A first argumentative group begins the journey from the raft, the trip and the river associated with mirage and fantasy, as a theme, with emblematic works by Victor Grippo and Clorindo Testa. Carolina Caicedo fills the room with an immersive video that reports on the findings of gold nuggets in the Cauca River; that joins the promise of a trip in “Turismo/ El dorado”, based on the deployment of the ink drawing by Fernando Bryce from Lima.

“Tourism - El Dorado”, by Fernando Bryce.

The adjoining room is charged with a very special intimacy where the brightness is attenuated by a lighting work that allows the golden monochromes of Matías Goeritz to dazzle. There are also stelae by the Colombian Olga de Amaral, made of linen, plaster, gold acrylic paint and gold leaf that hang from the ceiling. On another wall is the assembly of remains of everyday pieces that Leda Catunda, from São Paulo, organizes to later color them with golden glitter. These works coexist with notable pieces from the Fernández Blanco Museum, where a rain cape marvelously embroidered with gold threads stands out, which highlights the symbolic value that this color has for the church, giving a frame to everything that exudes light and protection.

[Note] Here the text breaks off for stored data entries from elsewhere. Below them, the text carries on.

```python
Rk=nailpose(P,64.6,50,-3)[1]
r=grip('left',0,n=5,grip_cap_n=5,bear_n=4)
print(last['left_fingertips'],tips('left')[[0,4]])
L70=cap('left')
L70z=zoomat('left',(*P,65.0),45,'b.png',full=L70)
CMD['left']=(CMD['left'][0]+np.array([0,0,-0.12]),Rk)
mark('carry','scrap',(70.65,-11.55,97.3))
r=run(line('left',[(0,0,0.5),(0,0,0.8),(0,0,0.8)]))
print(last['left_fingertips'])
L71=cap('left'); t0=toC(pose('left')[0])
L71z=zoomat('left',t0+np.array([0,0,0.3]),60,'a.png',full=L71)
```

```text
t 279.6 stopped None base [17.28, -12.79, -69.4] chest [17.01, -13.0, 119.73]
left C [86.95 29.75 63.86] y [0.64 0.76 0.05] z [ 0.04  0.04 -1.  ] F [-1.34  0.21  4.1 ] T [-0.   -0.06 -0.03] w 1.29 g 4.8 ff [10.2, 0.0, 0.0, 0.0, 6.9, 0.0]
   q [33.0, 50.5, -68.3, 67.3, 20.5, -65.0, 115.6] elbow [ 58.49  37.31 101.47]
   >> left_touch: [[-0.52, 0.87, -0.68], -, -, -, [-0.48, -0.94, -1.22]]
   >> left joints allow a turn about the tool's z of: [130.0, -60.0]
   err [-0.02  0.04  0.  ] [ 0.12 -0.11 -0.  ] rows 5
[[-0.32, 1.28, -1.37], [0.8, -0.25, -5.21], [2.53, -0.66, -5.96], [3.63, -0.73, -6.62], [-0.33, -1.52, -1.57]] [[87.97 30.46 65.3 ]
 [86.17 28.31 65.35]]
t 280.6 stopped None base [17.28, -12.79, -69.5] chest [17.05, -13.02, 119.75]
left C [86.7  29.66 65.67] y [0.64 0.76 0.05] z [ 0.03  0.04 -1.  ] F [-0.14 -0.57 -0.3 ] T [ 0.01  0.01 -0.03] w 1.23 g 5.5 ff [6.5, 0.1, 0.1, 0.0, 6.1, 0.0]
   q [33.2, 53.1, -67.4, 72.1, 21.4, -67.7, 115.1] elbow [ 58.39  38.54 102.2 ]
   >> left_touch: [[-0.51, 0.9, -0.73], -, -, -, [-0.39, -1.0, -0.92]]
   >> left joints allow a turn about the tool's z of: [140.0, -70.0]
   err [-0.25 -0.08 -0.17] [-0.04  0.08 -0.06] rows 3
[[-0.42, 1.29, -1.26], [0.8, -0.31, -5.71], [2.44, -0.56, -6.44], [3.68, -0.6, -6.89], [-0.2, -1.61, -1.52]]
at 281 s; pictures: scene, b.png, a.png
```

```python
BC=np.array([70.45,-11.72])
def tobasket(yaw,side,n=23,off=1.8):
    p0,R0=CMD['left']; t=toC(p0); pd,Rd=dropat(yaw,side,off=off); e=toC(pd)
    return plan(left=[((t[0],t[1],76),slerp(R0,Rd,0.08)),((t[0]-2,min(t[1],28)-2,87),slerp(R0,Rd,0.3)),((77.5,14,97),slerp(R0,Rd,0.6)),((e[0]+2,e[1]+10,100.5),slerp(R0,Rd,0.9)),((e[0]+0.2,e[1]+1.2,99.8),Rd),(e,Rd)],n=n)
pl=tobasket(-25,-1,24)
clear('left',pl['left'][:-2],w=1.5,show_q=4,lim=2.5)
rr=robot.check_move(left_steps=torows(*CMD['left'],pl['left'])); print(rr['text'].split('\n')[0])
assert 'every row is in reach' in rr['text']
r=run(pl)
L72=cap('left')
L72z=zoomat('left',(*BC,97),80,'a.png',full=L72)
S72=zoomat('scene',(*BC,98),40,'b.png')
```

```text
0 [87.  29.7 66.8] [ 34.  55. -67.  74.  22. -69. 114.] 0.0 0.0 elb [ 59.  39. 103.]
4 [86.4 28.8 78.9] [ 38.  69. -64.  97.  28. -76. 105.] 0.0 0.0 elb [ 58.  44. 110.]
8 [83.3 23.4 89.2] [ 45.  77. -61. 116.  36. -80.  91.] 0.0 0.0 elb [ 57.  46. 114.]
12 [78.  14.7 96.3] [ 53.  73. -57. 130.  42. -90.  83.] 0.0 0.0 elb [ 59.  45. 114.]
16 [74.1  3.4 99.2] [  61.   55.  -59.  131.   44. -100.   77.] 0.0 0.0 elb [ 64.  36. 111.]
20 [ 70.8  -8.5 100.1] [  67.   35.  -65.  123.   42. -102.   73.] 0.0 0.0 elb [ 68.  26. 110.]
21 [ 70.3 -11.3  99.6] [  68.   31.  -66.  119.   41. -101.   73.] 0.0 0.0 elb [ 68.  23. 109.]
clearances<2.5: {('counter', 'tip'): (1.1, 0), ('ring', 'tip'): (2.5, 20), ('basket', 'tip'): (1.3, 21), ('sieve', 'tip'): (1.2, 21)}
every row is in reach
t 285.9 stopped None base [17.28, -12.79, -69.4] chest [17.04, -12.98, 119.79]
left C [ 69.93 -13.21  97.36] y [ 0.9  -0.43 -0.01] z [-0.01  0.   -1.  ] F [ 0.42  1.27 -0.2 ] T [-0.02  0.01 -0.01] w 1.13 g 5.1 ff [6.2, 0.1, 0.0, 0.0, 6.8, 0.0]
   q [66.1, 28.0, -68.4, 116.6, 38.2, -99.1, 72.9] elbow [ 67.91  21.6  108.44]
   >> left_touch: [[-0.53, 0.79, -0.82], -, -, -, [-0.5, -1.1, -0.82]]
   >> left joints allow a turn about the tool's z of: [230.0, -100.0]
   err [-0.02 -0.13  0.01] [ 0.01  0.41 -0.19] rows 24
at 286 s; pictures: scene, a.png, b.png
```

The table installation with earths of all the colors of the American continent occupies a powerful space in the work of Teresa Pereda. This gives way to other materials based on other commodities in our territory. There is rubber, present in two very suggestive pieces by the Mexican Betsabeé Romero, who works with real truck tires that she carves with pre-Hispanic motifs and then gilds on the leaf. Coca leaves cover an inverted map of South America, in the work of the Bolivian Gastón Ugalde. The cacao used by Santiago Montoya comes from his experience on the family plantation in the Quindío region of Colombia. He uses chocolate and 24-carat gold leaf to build “Pirámide en chocolate”, 2023. There are also the 750 flies by Andrés Bedoya that are scattered on the wall, describing his love for handmade silverware and cochineal that Tania Candiani uses, to highlight the use of that red parasite that transformed the way of producing the dye. The copper used delicately by Ximena Garrido-Lecca from Lima in her assemblies unites wood with metal in “Transmutaciones-Ensamblaje híbrido I”, from 2018.

The faces that look at the viewer in a gigantography by the historic Peruvian photographer Martín Chambí, are from a family of harvesters (“Ezequiel Arce and his potato harvest”, 1922-28). In the same room, the spectators come across a singular piece that navigates between two cultural traditions: the elaborate refinement of a table silver piece, with the use of coca leaf to chew in the “Caja coquera (Alto Perú)” , late eighteenth century.

Coke box from Upper Peru, late 18th century

Corn also has its display in the sample. Like vegetable gold, in the recreation of the performance of Marta Minujín “Payment of the Argentine foreign debt to Andy Warhol”, from 1985, which can be viewed on video or updated by using the staged scene for selfies. Also in the corn or corn made of bullets by the Guatemalan Benvenuto Chavajay Ixtetela that alludes to the violence in Colombia, Venezuela and Guatemala. And in the piece woven essentially with dried husks, assembled as a curtain by Evi Tártari from Tucuman, which is used to protect habitats.

“Bullet Corn” by Benvenuto Chavajay

The exhibition closes with an installation that levitates from the ceiling at the end of the tour. These are embossed pieces by Estela Pereda that take the shape of ammonites, that subclass of cephalopod molluscs that existed in the seas from 400 million years ago until their extinction 66 million years ago. A powerful metaphor about the eternity of its permanence as opposed to the ephemeral value that humans give to material things.